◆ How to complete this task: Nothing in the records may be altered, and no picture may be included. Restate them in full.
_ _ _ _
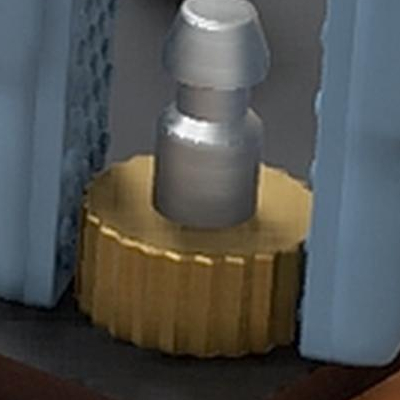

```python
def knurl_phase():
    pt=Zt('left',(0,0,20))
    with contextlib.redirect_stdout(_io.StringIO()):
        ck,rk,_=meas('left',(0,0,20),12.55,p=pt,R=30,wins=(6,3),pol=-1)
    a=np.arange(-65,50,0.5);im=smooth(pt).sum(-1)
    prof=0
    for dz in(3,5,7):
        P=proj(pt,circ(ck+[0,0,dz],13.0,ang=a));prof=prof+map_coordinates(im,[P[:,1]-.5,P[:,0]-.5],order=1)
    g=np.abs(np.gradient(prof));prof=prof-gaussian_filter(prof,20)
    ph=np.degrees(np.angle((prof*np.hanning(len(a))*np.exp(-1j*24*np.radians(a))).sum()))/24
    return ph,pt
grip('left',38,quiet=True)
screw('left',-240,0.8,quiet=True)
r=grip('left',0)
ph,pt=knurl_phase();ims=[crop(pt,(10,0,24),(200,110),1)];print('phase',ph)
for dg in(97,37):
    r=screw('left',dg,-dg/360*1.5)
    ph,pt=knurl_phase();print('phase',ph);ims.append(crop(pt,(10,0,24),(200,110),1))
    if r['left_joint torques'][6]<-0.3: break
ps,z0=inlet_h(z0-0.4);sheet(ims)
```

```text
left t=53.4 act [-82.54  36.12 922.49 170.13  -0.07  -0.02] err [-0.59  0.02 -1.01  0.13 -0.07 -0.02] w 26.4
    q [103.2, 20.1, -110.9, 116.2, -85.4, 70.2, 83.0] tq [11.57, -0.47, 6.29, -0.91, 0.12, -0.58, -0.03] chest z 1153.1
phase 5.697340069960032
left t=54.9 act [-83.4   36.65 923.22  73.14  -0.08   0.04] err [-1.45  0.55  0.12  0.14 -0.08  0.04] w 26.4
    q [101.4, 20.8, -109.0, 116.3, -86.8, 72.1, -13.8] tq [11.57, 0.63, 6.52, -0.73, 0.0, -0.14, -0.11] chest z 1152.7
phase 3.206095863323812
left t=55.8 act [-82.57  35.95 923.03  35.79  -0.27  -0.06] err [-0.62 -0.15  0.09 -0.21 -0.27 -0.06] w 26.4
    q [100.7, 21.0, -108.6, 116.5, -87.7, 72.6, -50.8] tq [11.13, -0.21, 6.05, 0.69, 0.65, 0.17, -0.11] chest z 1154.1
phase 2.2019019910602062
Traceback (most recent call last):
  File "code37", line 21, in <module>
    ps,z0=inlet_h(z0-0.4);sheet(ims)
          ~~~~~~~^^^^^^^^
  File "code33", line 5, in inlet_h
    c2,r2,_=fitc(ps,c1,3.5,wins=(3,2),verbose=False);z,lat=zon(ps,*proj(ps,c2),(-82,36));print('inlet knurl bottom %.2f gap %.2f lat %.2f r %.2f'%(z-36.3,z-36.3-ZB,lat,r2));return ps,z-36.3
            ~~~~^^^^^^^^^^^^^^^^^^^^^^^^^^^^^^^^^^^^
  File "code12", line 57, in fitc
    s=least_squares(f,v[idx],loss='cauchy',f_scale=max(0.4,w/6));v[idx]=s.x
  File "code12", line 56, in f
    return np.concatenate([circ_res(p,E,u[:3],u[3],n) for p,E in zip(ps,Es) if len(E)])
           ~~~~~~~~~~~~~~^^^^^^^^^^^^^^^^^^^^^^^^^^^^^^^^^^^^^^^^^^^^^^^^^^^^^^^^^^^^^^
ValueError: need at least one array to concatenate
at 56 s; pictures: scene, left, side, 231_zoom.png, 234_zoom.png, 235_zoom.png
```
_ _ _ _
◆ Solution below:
```python
def knurl_phase():
    pt=Zt('left',(0,0,20))
    with contextlib.redirect_stdout(_io.StringIO()):
        ck,rk,_=meas('left',(0,0,20),12.55,p=pt,R=30,wins=(6,3),pol=-1)
    a=np.arange(-65,50,0.5);im=smooth(pt).sum(-1)
    prof=0
    for dz in(3,5,7):
        P=proj(pt,circ(ck+[0,0,dz],13.0,ang=a));prof=prof+map_coordinates(im,[P[:,1]-.5,P[:,0]-.5],order=1)
    g=np.abs(np.gradient(prof));prof=prof-gaussian_filter(prof,20)
    ph=np.degrees(np.angle((prof*np.hanning(len(a))*np.exp(-1j*24*np.radians(a))).sum()))/24
    return ph,pt
grip('left',38,quiet=True)
screw('left',-240,0.8,quiet=True)
r=grip('left',0)
ph,pt=knurl_phase();ims=[crop(pt,(10,0,24),(200,110),1)];print('phase',ph)
for dg in(97,37):
    r=screw('left',dg,-dg/360*1.5)
    ph,pt=knurl_phase();print('phase',ph);ims.append(crop(pt,(10,0,24),(200,110),1))
    if r['left_joint torques'][6]<-0.3: break
ps,z0=inlet_h(z0-0.4);sheet(ims)
```

```text
left t=53.4 act [-82.54  36.12 922.49 170.13  -0.07  -0.02] err [-0.59  0.02 -1.01  0.13 -0.07 -0.02] w 26.4
    q [103.2, 20.1, -110.9, 116.2, -85.4, 70.2, 83.0] tq [11.57, -0.47, 6.29, -0.91, 0.12, -0.58, -0.03] chest z 1153.1
phase 5.697340069960032
left t=54.9 act [-83.4   36.65 923.22  73.14  -0.08   0.04] err [-1.45  0.55  0.12  0.14 -0.08  0.04] w 26.4
    q [101.4, 20.8, -109.0, 116.3, -86.8, 72.1, -13.8] tq [11.57, 0.63, 6.52, -0.73, 0.0, -0.14, -0.11] chest z 1152.7
phase 3.206095863323812
left t=55.8 act [-82.57  35.95 923.03  35.79  -0.27  -0.06] err [-0.62 -0.15  0.09 -0.21 -0.27 -0.06] w 26.4
    q [100.7, 21.0, -108.6, 116.5, -87.7, 72.6, -50.8] tq [11.13, -0.21, 6.05, 0.69, 0.65, 0.17, -0.11] chest z 1154.1
phase 2.2019019910602062
Traceback (most recent call last):
  File "code37", line 21, in <module>
    ps,z0=inlet_h(z0-0.4);sheet(ims)
          ~~~~~~~^^^^^^^^
  File "code33", line 5, in inlet_h
    c2,r2,_=fitc(ps,c1,3.5,wins=(3,2),verbose=False);z,lat=zon(ps,*proj(ps,c2),(-82,36));print('inlet knurl bottom %.2f gap %.2f lat %.2f r %.2f'%(z-36.3,z-36.3-ZB,lat,r2));return ps,z-36.3
            ~~~~^^^^^^^^^^^^^^^^^^^^^^^^^^^^^^^^^^^^
  File "code12", line 57, in fitc
    s=least_squares(f,v[idx],loss='cauchy',f_scale=max(0.4,w/6));v[idx]=s.x
  File "code12", line 56, in f
    return np.concatenate([circ_res(p,E,u[:3],u[3],n) for p,E in zip(ps,Es) if len(E)])
           ~~~~~~~~~~~~~~^^^^^^^^^^^^^^^^^^^^^^^^^^^^^^^^^^^^^^^^^^^^^^^^^^^^^^^^^^^^^^
ValueError: need at least one array to concatenate
at 56 s; pictures: scene, left, side, 231_zoom.png, 234_zoom.png, 235_zoom.png
```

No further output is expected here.